RSS

Review: Red Soil

— by RON WILKINSON —

Something nasty is afoot at the alumina plant. One of the few chemicals not yet squarely implicated in outright poisonings of local populations, aluminum and its chemical progeny have their dark side. As alumina is freed from Bauxite ore a red sludge is left behind that threatens to become the star of this film. The screenplay puts techno-geek issues in their place and switches back to familial loyalties within immigrant populations. In the end the technical details are fuzzy and the issues of race, class and corporate ethics come into sharp focus.

UniFrance and Film at Lincoln Center’s 26th edition of Rendez-Vous with French Cinema runs March 4 to 14 in the FLC Virtual Cinema. Zita Hanrot (2016 Cesar winner in “Fatima”) stars in this Cannes 2020 selection, sparkling with the help of superb supporting work from Sami Bouajila (Cesar-winner for Andre Techine’s “The Witnesses”) as her work-stressed father Slimane.
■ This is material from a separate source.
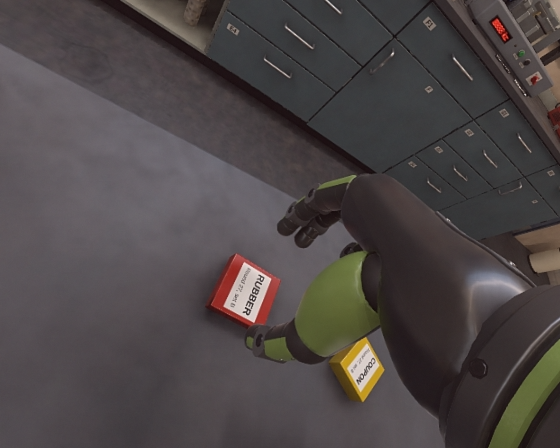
Like the similarly powerful class critique “Ibrahim” in this year’s Rendezvous it projects environmental activism in an unforgiving glare of corporate bullying, especially vicious when levelled at vulnerable foreign born citizens.
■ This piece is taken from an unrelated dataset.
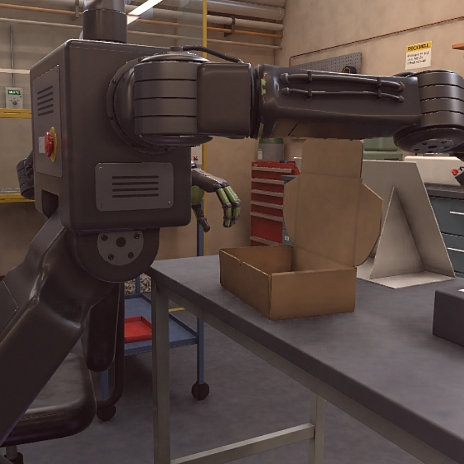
Continuing in the tradition of “Silkwood” and “Norma Rae” the screenplay blasts both barrels at material extraction and smelting. It chooses these impacts over the possibly greater impacts of the energy consumption required by aluminum refining. If dampening the message to sympathetic techno-geeks, it has the advantage of jarring photography as the secret fence is cut and the camera opens up to a huge arial shot of a blood red wasteland that used to be habitat.
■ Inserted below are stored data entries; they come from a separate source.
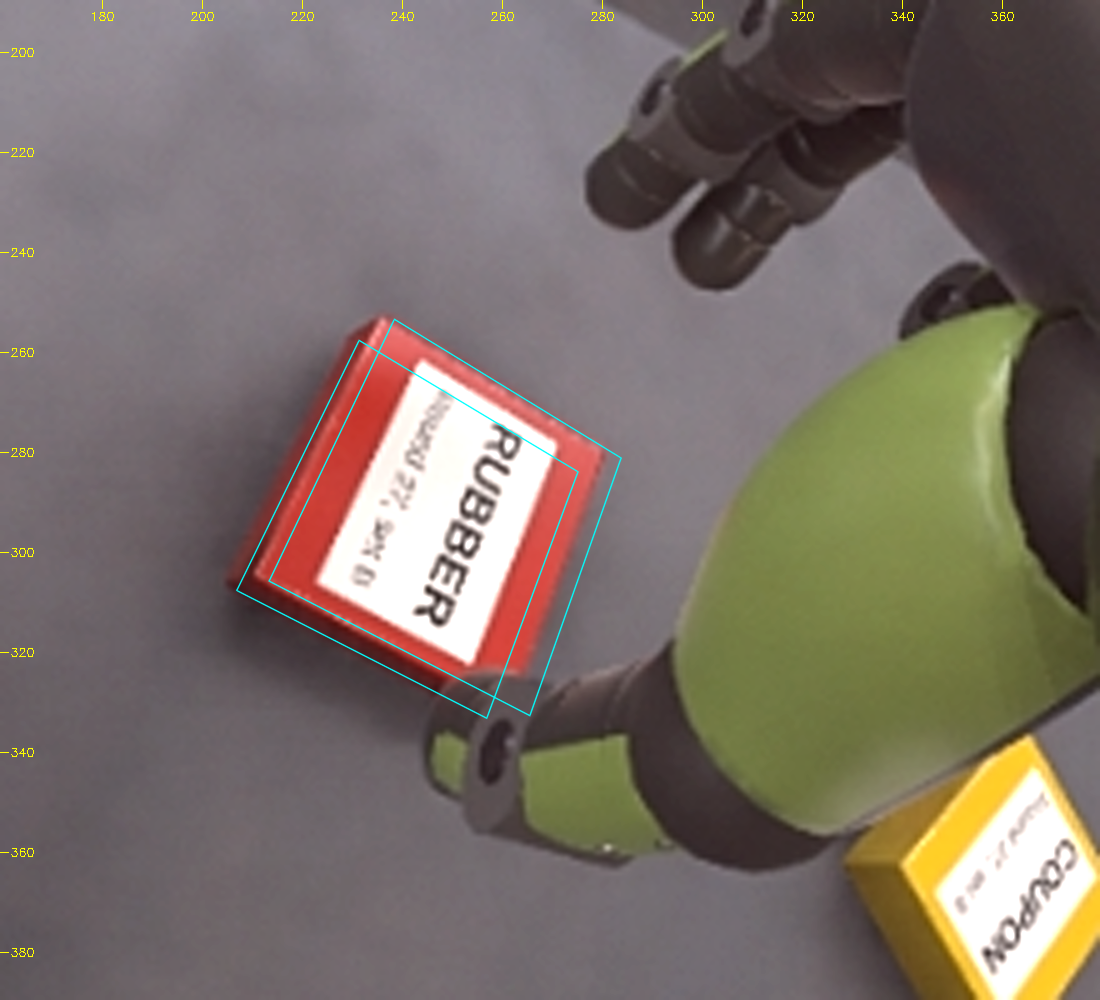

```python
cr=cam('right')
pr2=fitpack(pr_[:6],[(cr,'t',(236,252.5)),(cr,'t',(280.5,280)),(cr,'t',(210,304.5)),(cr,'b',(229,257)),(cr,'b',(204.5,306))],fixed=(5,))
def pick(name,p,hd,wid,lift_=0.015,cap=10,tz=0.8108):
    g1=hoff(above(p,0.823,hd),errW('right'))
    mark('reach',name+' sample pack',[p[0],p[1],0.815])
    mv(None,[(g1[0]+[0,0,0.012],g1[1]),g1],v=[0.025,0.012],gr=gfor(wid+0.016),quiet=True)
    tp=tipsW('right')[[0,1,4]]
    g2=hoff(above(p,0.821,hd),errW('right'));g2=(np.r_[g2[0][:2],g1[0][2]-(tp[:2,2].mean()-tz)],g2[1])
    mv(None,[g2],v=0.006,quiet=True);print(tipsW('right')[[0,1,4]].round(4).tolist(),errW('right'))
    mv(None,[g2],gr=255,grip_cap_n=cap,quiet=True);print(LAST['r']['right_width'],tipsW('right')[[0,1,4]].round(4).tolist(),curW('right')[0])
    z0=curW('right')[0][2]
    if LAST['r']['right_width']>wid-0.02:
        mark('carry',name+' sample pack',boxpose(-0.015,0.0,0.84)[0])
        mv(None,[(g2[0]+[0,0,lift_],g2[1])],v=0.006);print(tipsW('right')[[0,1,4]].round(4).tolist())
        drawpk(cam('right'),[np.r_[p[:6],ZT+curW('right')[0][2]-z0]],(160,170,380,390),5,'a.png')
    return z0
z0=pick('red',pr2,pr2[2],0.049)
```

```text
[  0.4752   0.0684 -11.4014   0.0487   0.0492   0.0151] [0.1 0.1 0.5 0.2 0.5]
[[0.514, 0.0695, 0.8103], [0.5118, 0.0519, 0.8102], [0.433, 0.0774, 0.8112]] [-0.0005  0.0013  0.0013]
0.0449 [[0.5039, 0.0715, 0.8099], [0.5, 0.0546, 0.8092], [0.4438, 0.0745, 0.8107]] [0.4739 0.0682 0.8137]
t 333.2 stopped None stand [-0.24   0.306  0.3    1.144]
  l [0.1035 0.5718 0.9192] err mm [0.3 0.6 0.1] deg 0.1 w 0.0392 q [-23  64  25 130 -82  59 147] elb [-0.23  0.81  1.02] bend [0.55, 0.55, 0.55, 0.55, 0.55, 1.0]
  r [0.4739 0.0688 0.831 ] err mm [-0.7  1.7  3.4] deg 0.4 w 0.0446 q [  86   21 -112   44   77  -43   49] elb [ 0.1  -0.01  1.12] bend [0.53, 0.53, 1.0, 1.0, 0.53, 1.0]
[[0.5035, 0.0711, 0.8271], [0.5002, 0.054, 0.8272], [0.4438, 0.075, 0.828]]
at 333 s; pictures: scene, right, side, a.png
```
It is hard to photograph mammoth electricity use and carbon dioxide and the dead wetlands tells the story in spades.

It would have been a better movie without the crusading investigative reporter Emma (Celine Sallette). Not a criticism of Sallette as her acting is first rate, it is the character that draws the plot into too familiar territory. Better might have been for the plucky Nour to have figured out a clever way to out the double-talking executives directly without ratting to the press. As it is, this is a movie about freedom of speech as much as personal courage. Fair enough, but that has been said many times before.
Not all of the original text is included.